“What kinds of things does he see?”
“He saw Jessamine and knew that she was looking for him before she knew it herself. He saw Carine, and our family, and they came together to find us. He’s most sensitive to non-humans. He always knows, for example, when another group of our kind is coming near. And any threat they may pose.”
“Are there a lot of… your kind?” I was surprised. How many of them could walk around with us all totally oblivious?
My mind got caught on one word she’d said. Threat. It was the first time she’d ever said anything to hint that her world wasn’t just dangerous for humans. It made me anxious, and I was about to ask a new question, but she was already answering my first.

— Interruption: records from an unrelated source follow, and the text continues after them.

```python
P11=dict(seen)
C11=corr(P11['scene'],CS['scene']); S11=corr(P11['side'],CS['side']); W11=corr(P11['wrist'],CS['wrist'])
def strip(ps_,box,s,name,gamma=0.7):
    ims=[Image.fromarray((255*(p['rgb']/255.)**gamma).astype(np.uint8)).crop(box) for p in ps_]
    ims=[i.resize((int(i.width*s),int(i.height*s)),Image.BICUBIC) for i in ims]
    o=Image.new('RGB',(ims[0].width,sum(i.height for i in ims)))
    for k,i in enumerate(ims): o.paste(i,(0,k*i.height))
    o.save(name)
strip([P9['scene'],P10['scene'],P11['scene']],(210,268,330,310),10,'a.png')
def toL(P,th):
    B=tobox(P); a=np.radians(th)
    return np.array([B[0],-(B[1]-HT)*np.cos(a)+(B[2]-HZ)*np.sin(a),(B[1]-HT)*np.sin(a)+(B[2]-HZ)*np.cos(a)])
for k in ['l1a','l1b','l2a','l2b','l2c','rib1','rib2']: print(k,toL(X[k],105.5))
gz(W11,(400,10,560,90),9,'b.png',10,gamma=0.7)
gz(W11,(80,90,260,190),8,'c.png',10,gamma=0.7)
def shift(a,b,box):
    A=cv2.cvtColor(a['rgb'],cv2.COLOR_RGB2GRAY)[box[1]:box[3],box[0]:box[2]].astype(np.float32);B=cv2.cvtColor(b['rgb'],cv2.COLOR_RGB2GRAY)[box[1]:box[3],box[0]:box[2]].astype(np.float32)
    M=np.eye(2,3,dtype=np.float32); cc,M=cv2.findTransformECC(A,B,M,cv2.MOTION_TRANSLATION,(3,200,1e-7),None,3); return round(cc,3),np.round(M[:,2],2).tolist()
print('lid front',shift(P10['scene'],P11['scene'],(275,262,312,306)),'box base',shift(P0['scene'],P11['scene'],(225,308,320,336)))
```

“No, not many. But most won’t settle in any one place. Only those like us, who’ve given up hunting you people”—a sly glance in my direction—“can live together with humans for any length of time. We’ve only found one other family like ours, in a small village in Alaska. We lived together for a time, but there were so many of us that we became too noticeable. Those of us who live… differently, tend to band together.”
“And the others?”
“Nomads, for the most part. We’ve all lived that way at times. It gets tedious, like anything else. But we run across the others now and then, because most of us prefer the North.”
“Why is that?”
We were parked in front of my house now, and she turned off the truck. The silence that followed its roar felt intense. It was very dark; there was no moon. The porch light was off, so I knew my dad wasn’t home yet.
“Did you have your eyes open this afternoon?” she teased. “Do you think I could walk down the street in the sunlight without causing traffic accidents?”
I thought to myself that she could stop traffic even without all the pyrotechnics.
“There’s a reason why we chose the Olympic Peninsula, one of the most sunless places in the world. It’s nice to be able to go outside in the day. You wouldn’t believe how tired you can get of nighttime in eighty-odd years.”
“So that’s where the legends came from?”
“Probably.”
“And Archie came from another family, like Jessamine?”
“No, and that is a mystery. Archie doesn’t remember his human life at all. And he doesn’t know who created him. He awoke alone. Whoever made him walked away, and none of us understand why, or how, he could. If Archie hadn’t had that other sense, if he hadn’t seen Jessamine and Carine and known that he would someday become one of us, he probably would have turned into a total savage.”
There was so much to think through, so much I still wanted to ask. But just then my stomach growled. I’d been so interested, I hadn’t even noticed I was hungry. I realized now that I was starving.
“I’m sorry, I’m keeping you from dinner.”
“I’m fine, really.”
“I don’t spend a lot of time around people who eat food. I forget.”
“I want to stay with you.” It was easier to say in the darkness, knowing how my voice would betray me, my hopeless addiction to her.
“Can’t I come in?” she asked.
“Would you like to?” I couldn’t picture it, a goddess sitting in my dad’s shabby kitchen chair.
“Yes, if you don’t mind.”
I smiled. “I do not.”
I climbed out of the truck and she was already there; then she flitted ahead and disappeared. The lights turned on inside.
She met me at the door. It was so surreal to see her inside my house, framed by the boring physical details of my humdrum life. I remembered a game my mother used to play with me when I was maybe four or five. One of these things is not like the others.
“Did I leave that unlocked?” I wondered.
“No, I used the key from under the eave.”
I hadn’t thought I’d used that key in front of her. I remembered how she’d found my truck key, and shrugged.
“You’re hungry, right?” And she led the way to the kitchen, as if she’d been here a million times before. She turned on the kitchen light and then sat in the same chair I’d just tried to picture her in. The kitchen didn’t look so dingy anymore. But maybe that was because I couldn’t really look at anything but her. I stood there for a moment, trying to wrap my mind around her presence here in the middle of mundania.
“Eat something, Beau.”
I nodded and turned to scavenge. There was lasagna left over from last night. I put a square on a plate, changed my mind, and added the rest that was in the pan, then set the plate in the microwave. I washed the pan while the microwave revolved, filling the kitchen with the smell of tomatoes and oregano. My stomach growled again.
“Hmm,” she said.
“What’s that?”
“I’m going to have to do a better job in the future.”
I laughed. “What could you possibly do better than you already do?”
“Remember that you’re human. I should have, I don’t know, packed a picnic or something today.”
The microwave dinged and I pulled the plate out, then set it down quickly when it burned my hand.
“Don’t worry about it.”
I found a fork and started eating. I was really hungry. The first bite scalded my mouth, but I kept chewing.
“Does that taste good?” she asked.
I swallowed. “I’m not sure. I think I just burned my taste buds off. It tasted good yesterday.”